Thai central bank to hold rates until end-2022, calls for earlier hike grow louder: Reuters poll

Reuters

Published Jun 05, 2022 09:11PM ET

Updated Jun 06, 2022 03:41AM ET

By Devayani Sathyan and Anant Chandak

BENGALURU (Reuters) - Thailand's central bank will leave interest rates unchanged at their record low for the rest of the year to support economic recovery, but there are growing calls for an earlier rate rise amid inflationary risks, a Reuters poll found.

Driven by higher food and energy prices, inflation in Thailand rose to 4.65% in April and was expected to stay over 5% in the coming months, well above the Bank of Thailand's (BOT) target range of 1% to 3%.
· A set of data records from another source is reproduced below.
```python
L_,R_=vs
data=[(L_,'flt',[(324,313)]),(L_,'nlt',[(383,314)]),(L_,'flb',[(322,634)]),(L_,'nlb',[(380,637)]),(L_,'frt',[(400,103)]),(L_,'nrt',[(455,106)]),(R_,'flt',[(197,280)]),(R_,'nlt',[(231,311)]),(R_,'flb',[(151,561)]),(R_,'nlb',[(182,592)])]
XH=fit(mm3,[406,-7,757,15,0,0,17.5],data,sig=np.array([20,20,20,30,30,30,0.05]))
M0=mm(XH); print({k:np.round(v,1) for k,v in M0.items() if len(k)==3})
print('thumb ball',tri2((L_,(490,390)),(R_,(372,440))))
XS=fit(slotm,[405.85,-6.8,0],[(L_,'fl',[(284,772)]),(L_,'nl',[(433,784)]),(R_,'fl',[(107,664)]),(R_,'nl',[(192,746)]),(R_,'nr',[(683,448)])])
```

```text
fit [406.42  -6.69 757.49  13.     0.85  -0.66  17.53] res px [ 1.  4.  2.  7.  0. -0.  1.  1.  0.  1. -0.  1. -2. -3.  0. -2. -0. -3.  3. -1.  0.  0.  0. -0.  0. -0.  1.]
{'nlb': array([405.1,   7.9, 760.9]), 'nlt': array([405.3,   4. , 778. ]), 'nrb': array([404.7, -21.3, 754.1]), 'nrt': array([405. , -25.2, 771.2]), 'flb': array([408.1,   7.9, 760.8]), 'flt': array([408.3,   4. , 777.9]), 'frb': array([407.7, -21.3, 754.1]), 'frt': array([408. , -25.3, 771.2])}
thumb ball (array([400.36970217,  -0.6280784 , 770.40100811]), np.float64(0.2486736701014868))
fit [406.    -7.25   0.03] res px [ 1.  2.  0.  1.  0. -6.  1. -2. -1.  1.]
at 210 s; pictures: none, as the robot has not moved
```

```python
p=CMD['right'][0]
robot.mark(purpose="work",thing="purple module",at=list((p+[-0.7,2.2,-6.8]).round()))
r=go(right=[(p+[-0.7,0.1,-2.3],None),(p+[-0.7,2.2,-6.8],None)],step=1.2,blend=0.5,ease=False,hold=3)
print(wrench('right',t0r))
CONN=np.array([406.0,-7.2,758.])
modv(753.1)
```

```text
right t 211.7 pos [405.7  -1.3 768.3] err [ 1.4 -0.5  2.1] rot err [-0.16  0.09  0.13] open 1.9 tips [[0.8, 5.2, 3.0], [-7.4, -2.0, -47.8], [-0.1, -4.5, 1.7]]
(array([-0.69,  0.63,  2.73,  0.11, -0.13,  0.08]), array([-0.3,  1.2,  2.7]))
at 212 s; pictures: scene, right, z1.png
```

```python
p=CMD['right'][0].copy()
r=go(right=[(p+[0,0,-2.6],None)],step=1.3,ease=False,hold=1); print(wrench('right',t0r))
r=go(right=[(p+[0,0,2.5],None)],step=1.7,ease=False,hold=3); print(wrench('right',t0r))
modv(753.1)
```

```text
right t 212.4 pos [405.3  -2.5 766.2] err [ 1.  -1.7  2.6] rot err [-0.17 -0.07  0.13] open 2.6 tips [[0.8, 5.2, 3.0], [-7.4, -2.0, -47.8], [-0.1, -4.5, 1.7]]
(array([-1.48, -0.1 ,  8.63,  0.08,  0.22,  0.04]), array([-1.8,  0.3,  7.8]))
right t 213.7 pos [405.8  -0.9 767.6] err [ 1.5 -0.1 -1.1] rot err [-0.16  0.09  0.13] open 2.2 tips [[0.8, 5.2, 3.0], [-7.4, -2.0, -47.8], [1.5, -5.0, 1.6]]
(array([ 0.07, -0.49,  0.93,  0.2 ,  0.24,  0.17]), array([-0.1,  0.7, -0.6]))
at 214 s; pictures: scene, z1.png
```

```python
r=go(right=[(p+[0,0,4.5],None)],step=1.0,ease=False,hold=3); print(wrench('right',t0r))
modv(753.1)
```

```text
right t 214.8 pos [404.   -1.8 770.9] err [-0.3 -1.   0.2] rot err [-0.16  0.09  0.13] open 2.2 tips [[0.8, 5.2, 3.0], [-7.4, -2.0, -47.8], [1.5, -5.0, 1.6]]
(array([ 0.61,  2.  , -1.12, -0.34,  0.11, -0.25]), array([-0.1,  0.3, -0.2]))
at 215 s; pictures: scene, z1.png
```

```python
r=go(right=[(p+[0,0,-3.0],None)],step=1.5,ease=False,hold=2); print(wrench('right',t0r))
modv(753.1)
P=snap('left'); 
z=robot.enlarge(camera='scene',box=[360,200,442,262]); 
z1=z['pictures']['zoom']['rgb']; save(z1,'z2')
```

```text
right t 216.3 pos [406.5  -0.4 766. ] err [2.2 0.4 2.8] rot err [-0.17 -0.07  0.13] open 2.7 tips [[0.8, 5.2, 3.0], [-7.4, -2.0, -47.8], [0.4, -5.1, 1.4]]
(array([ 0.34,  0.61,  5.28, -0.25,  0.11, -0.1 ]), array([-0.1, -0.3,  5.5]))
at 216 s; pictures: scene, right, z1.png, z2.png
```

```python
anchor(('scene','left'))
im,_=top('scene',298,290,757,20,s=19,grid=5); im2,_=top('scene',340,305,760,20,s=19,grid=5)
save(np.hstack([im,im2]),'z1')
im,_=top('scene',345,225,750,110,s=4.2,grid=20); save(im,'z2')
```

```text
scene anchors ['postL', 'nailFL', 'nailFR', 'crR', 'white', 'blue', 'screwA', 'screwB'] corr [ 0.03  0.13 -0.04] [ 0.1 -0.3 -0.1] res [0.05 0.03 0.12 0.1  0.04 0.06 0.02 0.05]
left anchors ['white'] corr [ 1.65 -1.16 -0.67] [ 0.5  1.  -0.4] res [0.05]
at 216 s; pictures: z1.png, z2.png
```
Despite those price pressures, economists forecast the central bank will keep policy accomodative to support growth until the end of 2022.

Following a drop in COVID-19 cases and eased restrictions, Thailand's economy expanded a seasonally adjusted 1.1% in the March quarter from the previous three months, beating an expected 0.9% increase in a separate Reuters poll.

But China's zero-COVID policy and low tourist arrivals still pose a challenge to the recovery.

All 20 economists in the May 30-June 3 poll predicted the central bank will hold its one-day repurchase rate at 0.50% at its June 8 meeting and keep it there for the remainder of the year.

"While our baseline view is for the Bank of Thailand (BOT) to remain on hold in 2022, we see rising risks of policymakers shifting hawkish and normalising monetary policy in 2H22, amid upside inflation pressures," said Chua Han Teng, economist at DBS.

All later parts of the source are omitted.